About the time that I was supposed to leave to meet up with Scott, Renee woke up and she wasn’t happy at all. I had to call Scott and tell him that I was going to be late. He didn’t want to wait and instead, decided that he was going to come over.
“I’m staying with my parents now.”
“Really?”
“Yeah, I moved out of Dominic’s a little while ago.”
“I’m sorry to hear that Blair.”
“No, you’re not.”
“No, I’m not. I will be there in a little while. Are you above the garage?”

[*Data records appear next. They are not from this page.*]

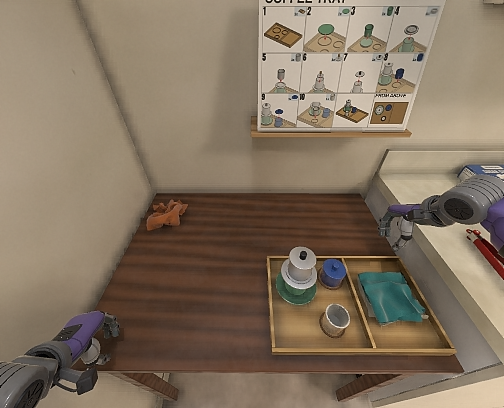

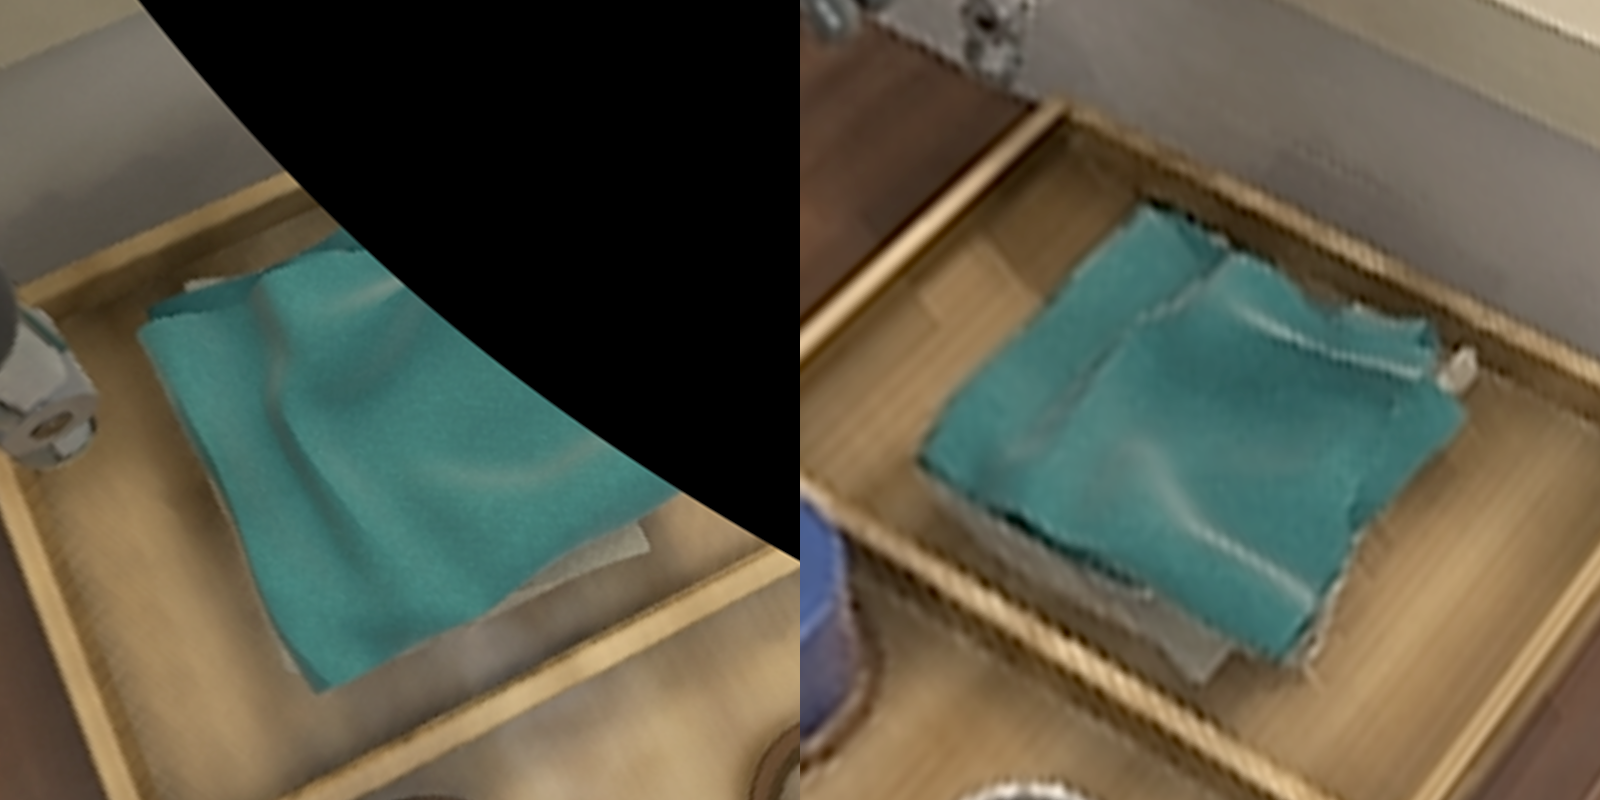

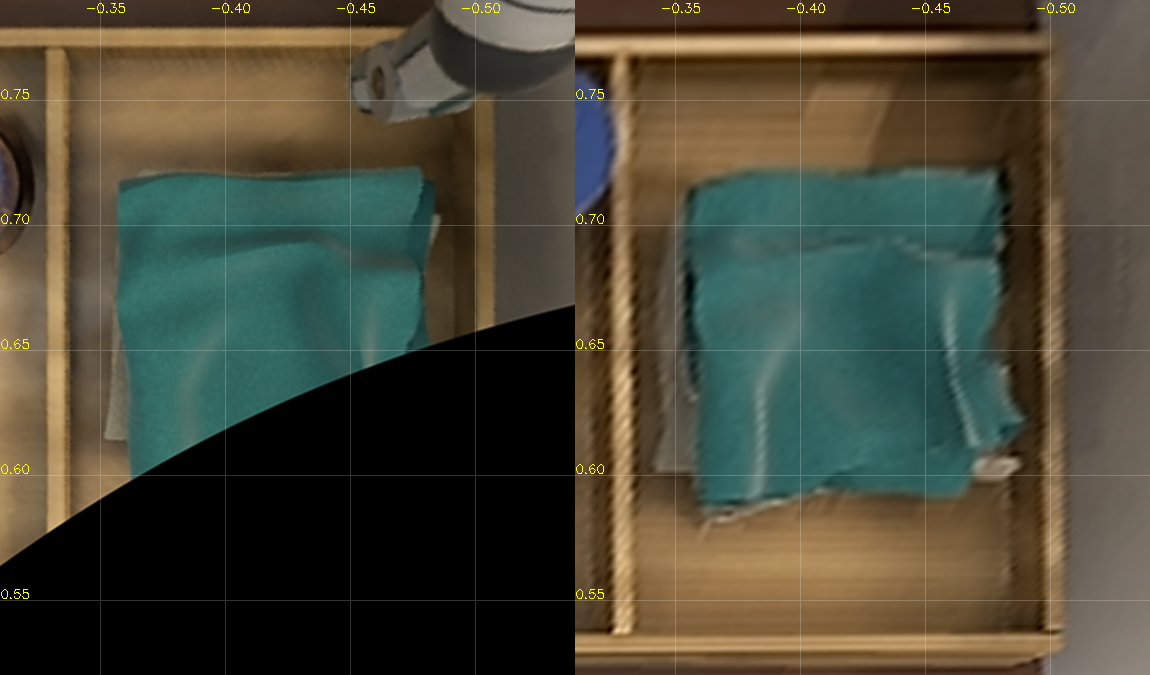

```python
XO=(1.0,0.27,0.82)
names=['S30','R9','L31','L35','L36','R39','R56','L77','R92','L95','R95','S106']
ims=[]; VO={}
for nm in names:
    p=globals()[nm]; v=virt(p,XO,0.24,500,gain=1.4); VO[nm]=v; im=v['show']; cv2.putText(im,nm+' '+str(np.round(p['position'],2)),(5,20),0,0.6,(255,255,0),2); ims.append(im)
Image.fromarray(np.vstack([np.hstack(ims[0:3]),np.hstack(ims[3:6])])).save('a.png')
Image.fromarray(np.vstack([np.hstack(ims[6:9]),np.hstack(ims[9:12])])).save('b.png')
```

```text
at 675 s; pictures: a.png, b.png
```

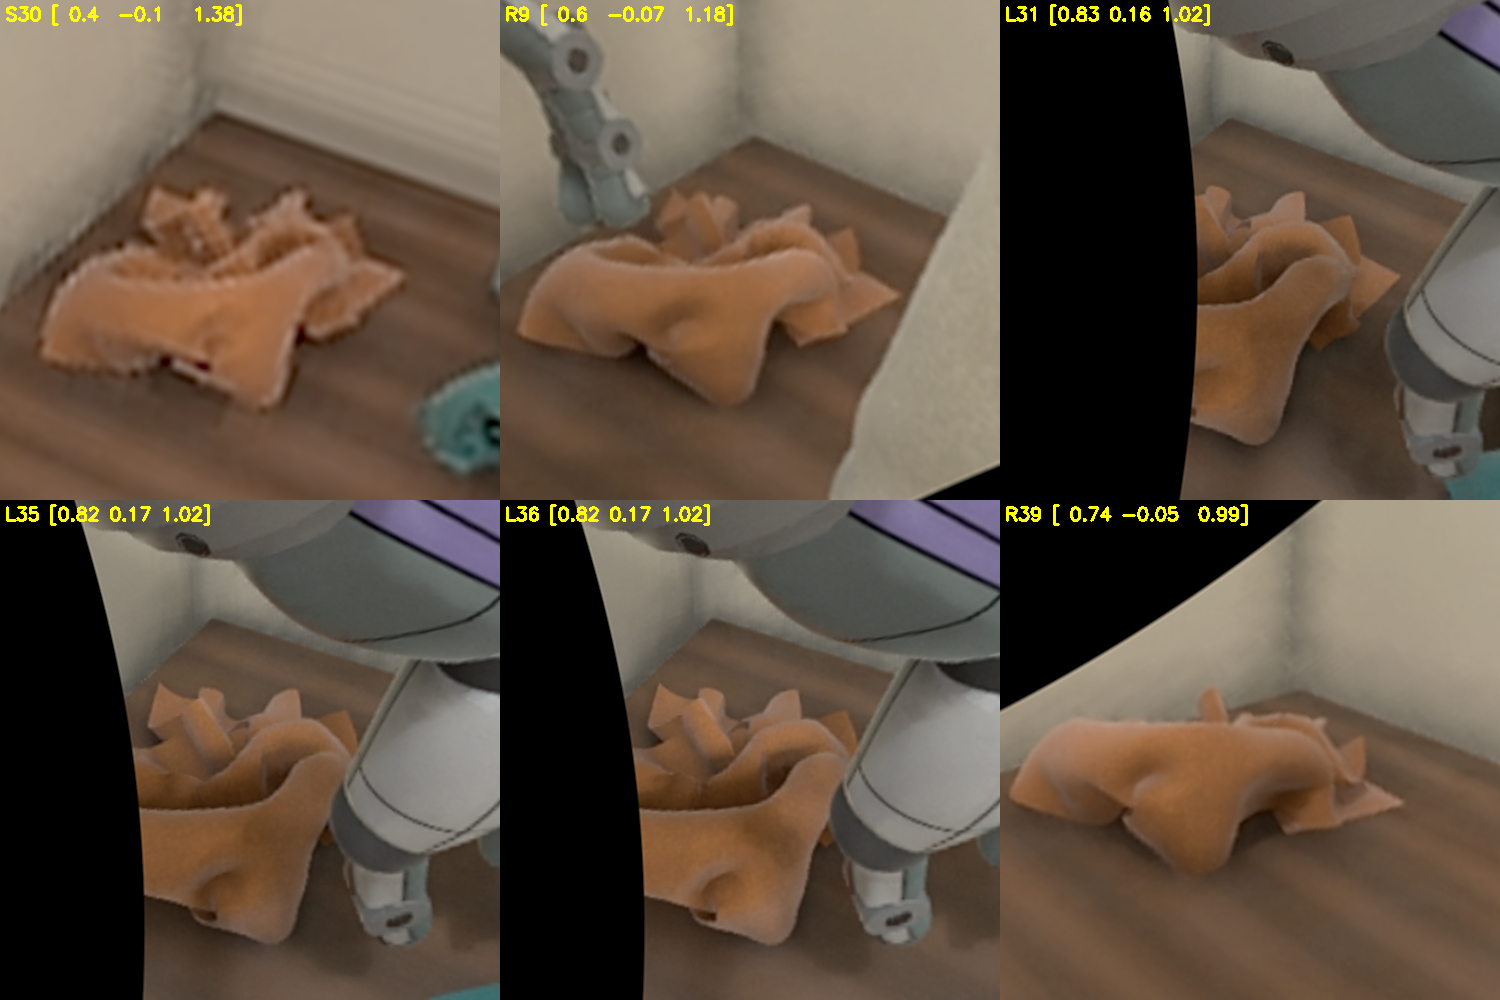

I stopped for a minute and sighed to myself. He knew everything about me, and I was again r
eminded how close we had once been. Scott was right when he said that it was hard to walk away. I missed my friend as well and now there was so much more between us. It was hard to fathom how this was going to work.
“Yeah, that’s where I am. I will see you in a bit.”
I got off of the phone and rocked our daughter against my chest. I knew that the news of this would rock our little world, I just didn’t know that it would be like this. Now it was feeling like it was falling in place, instead of falling into pieces. It could just be hope creeping back again though.
I waited and rocked for a little while and I heard the door opening in the front room. I was staying in the converted space above the garage. It was a place that we knew well, because he would sneak up here and we used to meet here long ago. It used to be our place. What was it going to be now?
“I’m in here.”
I hollered through the house to let him know where I was. I tried to steel myself for seeing him again, but it did me no good. I immediately drank him in, and I couldn’t get enough of him.
His eyes were darker, his hair was longer, and there was this raw need in his face. He looked like a man that hadn’t eaten for several months and I wondered if the look was because of me.
“I can’t believe you are finally here. I have waited so long for you.”
He came up to me, kneeling down and kissing me on my forehead, before kissing my lips. It was quick, passionate and gone. He was pulling back and staring down at Renee. It was his first time seeing her and he was transfixed, just like I was the first time I saw her.
“She has my hair and your eyes. Quite a combination.”
“We always were.”
Shit. Here he goes.
Scott
Now that I was here, Blair in front of me, our baby in her arms, I knew exactly what had to happen. Whatever the cost, I had to convince her that we were meant to be together. It was just that simple. I wasn’t going to spend another night without her next to me. I refused.